By contrast, there are also Western leaders working hard against liberal values. On March 6, Hungarian Prime Minister Viktor Orbán, after a dinner in Paris with Macron, boasted that he had a meeting with the far right’s Marine Le Pen, whom he called “the future president of France.” The month before, billionaire entrepreneur Elon Musk was actively promoting the leader of the far-right Alternative for Germany (AfD) during that country’s legislative election, while lambasting the EU. Worst of all, at the Munich Security Conference, U.S. Vice President JD Vance lectured European leaders on the freedom of expression.
Perhaps the most closely watched conflict today is the ongoing war in Gaza. As the humanitarian catastrophe deepens and Israel has continued its military operations with apparent impunity, faith in the so-called rules-based international order is eroding rapidly among all generations. A growing sense that international norms are applied selectively—or ignored altogether—is compounded by military escalations in Lebanon, Syria, and Iran, raising pressing questions about the credibility and legitimacy of the system meant to uphold peace and accountability. Developments across the Middle East illustrate how the combination of U.S. and Israeli authoritarian governance and undisputed military and intelligence capabilities results in huge suffering for ordinary citizens, diplomatic deadlock, and a freezing out of other international actors.
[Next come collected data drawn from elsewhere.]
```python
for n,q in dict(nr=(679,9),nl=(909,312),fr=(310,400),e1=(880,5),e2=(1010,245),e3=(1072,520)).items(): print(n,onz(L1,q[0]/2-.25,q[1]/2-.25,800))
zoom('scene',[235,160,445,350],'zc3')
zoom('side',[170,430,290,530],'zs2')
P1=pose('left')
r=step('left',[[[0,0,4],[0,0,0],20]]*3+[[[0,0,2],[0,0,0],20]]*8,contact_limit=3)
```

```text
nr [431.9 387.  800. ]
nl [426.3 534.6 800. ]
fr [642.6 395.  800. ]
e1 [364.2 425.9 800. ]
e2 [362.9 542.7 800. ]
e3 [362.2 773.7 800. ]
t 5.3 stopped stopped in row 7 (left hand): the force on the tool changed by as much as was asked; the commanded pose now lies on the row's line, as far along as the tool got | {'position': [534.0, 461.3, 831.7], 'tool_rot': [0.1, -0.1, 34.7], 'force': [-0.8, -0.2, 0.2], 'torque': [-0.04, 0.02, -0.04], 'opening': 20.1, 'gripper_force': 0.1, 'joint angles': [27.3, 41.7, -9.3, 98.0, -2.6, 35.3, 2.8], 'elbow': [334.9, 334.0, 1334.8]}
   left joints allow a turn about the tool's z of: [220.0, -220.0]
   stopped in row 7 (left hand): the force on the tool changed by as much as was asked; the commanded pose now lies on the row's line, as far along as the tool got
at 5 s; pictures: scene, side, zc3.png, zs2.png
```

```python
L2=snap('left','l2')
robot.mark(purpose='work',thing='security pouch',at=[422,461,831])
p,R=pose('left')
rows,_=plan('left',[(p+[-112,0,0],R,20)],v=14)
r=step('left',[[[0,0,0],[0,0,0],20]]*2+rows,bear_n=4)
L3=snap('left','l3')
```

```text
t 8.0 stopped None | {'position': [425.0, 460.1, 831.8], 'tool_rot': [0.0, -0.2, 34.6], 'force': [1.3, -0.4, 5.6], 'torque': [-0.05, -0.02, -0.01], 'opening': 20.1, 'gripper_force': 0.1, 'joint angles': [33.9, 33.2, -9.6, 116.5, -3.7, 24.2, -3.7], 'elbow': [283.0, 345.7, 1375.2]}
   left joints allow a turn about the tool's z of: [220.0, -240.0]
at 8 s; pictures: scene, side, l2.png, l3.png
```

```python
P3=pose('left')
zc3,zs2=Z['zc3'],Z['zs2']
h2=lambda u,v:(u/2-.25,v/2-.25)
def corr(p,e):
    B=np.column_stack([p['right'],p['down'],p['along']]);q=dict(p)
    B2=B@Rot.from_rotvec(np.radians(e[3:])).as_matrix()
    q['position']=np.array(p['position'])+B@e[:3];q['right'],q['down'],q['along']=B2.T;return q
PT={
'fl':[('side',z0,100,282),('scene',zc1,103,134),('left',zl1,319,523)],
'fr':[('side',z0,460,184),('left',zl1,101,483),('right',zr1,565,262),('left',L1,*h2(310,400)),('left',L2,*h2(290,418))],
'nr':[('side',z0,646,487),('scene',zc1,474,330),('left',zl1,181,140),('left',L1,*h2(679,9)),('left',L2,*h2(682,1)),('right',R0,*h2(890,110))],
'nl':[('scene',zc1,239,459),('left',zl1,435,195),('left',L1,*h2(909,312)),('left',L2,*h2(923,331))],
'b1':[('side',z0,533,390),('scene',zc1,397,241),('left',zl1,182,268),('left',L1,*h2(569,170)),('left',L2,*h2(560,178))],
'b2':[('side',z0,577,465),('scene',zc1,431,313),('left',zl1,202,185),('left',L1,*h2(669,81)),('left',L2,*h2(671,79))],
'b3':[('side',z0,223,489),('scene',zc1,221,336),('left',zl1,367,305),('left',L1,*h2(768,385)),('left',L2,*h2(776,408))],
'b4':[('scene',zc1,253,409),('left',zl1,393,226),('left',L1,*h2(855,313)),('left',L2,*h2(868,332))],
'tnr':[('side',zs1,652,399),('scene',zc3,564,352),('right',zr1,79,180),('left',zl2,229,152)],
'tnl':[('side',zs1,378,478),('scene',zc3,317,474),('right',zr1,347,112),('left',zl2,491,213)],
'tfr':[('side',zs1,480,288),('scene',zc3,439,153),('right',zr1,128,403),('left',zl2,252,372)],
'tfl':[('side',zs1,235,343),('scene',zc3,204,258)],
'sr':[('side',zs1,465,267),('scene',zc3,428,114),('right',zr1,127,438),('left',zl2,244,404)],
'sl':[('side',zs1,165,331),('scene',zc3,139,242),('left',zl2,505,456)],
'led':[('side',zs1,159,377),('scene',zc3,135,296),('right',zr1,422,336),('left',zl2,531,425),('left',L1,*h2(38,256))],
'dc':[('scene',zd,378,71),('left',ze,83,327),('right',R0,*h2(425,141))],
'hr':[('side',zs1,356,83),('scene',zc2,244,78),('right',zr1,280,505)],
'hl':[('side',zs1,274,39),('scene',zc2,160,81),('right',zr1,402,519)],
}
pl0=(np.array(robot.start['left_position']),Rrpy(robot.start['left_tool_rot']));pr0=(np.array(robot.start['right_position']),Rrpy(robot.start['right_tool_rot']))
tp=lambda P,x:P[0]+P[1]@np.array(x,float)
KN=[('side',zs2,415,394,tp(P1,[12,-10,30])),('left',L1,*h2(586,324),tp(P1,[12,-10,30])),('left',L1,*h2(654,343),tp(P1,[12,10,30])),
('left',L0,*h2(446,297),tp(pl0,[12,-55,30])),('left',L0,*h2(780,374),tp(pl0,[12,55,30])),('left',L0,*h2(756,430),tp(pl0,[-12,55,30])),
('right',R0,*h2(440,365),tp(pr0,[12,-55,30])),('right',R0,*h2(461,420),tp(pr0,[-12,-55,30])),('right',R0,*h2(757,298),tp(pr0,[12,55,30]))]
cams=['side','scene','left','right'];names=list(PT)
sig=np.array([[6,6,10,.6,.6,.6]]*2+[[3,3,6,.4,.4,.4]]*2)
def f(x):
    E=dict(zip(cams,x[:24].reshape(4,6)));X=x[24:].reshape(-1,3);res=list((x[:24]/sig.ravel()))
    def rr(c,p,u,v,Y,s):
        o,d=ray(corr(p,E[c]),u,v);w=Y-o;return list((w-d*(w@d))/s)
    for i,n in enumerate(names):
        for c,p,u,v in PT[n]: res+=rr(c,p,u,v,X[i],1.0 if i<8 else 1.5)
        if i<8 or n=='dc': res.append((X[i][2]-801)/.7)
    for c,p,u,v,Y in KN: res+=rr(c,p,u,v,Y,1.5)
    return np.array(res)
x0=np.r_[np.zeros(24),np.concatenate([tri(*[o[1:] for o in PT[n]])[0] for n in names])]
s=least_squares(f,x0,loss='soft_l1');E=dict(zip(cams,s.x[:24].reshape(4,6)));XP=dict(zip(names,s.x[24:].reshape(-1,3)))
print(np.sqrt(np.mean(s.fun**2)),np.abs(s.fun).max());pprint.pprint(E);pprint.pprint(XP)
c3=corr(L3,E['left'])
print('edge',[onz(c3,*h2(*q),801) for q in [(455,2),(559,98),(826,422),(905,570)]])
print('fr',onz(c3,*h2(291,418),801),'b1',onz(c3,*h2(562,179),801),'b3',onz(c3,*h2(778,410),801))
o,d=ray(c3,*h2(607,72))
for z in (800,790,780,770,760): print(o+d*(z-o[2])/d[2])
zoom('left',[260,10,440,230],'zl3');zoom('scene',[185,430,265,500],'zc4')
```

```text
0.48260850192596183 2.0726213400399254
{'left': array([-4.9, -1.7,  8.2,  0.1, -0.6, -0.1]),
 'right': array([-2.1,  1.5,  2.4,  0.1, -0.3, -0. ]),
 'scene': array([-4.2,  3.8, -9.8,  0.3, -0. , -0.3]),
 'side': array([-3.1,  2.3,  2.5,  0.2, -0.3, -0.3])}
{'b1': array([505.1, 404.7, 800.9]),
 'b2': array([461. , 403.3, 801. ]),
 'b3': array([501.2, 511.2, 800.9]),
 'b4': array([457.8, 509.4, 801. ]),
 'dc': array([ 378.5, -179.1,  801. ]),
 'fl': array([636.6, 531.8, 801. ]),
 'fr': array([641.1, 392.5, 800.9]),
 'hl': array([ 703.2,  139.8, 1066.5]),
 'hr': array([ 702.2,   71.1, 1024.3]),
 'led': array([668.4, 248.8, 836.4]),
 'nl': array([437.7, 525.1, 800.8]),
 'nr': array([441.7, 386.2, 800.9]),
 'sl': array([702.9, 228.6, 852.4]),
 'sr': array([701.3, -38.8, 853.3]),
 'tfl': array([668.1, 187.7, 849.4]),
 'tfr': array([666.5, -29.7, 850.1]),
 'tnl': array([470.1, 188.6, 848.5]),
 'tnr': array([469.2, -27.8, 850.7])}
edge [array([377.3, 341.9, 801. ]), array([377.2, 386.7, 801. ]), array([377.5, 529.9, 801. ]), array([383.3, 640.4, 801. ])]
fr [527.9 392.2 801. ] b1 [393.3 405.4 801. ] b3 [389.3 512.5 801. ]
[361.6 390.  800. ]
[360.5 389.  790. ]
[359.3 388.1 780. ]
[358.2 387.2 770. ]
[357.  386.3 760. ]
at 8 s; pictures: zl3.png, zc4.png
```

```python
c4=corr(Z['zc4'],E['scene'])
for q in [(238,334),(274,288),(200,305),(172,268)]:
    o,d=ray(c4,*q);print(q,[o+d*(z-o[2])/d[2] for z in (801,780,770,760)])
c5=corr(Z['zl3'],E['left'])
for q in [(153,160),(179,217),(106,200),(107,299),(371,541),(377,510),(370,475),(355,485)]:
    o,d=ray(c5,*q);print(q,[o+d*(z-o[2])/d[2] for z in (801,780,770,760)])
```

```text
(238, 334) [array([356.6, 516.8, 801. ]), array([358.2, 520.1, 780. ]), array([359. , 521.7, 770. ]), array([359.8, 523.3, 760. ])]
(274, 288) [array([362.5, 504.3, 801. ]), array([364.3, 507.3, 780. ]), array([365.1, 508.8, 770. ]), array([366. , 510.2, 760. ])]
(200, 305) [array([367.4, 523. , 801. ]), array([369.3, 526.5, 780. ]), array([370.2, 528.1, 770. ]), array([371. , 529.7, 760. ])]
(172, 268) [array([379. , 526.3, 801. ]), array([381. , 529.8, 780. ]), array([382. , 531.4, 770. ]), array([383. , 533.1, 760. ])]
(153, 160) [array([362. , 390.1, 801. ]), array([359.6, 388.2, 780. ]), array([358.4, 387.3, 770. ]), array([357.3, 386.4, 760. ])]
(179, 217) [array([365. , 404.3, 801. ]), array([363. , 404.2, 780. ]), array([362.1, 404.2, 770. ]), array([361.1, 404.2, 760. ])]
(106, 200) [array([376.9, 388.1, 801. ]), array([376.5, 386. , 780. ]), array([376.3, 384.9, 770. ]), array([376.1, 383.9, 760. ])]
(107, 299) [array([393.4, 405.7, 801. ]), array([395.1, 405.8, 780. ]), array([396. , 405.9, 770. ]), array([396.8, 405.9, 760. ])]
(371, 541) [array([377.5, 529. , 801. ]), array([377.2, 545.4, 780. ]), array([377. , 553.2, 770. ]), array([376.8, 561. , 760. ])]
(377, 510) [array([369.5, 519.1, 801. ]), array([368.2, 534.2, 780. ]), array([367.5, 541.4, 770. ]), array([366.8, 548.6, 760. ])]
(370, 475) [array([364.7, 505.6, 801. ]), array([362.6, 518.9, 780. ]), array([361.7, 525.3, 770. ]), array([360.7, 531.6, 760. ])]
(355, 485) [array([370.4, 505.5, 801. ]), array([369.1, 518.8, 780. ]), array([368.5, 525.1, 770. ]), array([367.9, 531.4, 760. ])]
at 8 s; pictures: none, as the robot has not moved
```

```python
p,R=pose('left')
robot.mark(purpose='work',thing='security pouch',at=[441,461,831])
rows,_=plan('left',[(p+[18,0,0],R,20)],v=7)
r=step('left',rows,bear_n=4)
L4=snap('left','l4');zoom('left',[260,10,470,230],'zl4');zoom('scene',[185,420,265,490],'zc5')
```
Closer to home, there is an even more crucial dimension. Tensions between the West and the Global South have serious repercussions in Europe, fueling extremism and the rise of the far right. In France, where migration dominates the political discourse, second-generation immigrants—European citizens born and raised in the country—face harsher racism than their boomer or Gen X parents, who arrived as immigrants decades ago. In an increasingly fractured world, it’s hard not to question the ideals that once seemed so attainable. Millennials grew up in a time of rapid technological advances, unprecedented global interconnectivity, and idealistic promises of peace and democracy. Yet today, these ideals often feel out of reach, overshadowed by rising political extremism, economic instability, and a crisis of trust in institutions.
Perhaps the real irony is that the generation most dedicated to these values may also be the one most disillusioned with them. This sense of disillusionment is often framed as a generational divide—millennials as the progressive force pushing for human rights, social justice, and climate action, and boomers as indifferent to the values they once championed. Yet, the reality is more complex: There are also conservative millennials and progressive boomers; rather than stark opposition between the generations, it is more a question of overlapping currents of thought and experience.
What matters, then, is not simply what separates the generations, but which values unite them. Europe, once the stronghold of postwar ideals, is now confronted with diminishing global influence, and younger and older generations alike are left grappling with how to reconcile aspirations for a better world with today’s harsh realities. At a moment dominated by polarization and reshuffled alliances, the greatest challenge ahead may well be to nurture intergenerational solidarity—rebuilding not only trust in our systems but also a renewed belief in the ideals that define the modern era. An additional challenge is how to counter the tendency to avoid democratic debate of difficult foreign policy decisions and instead confine them to a restricted circle of EU decisionmakers.
For all generations, fighting to protect the rule of law is still the answer. This effort across the generations should be directed at influencing national and EU-level political decisions amid a brutal and unpredictable global environment.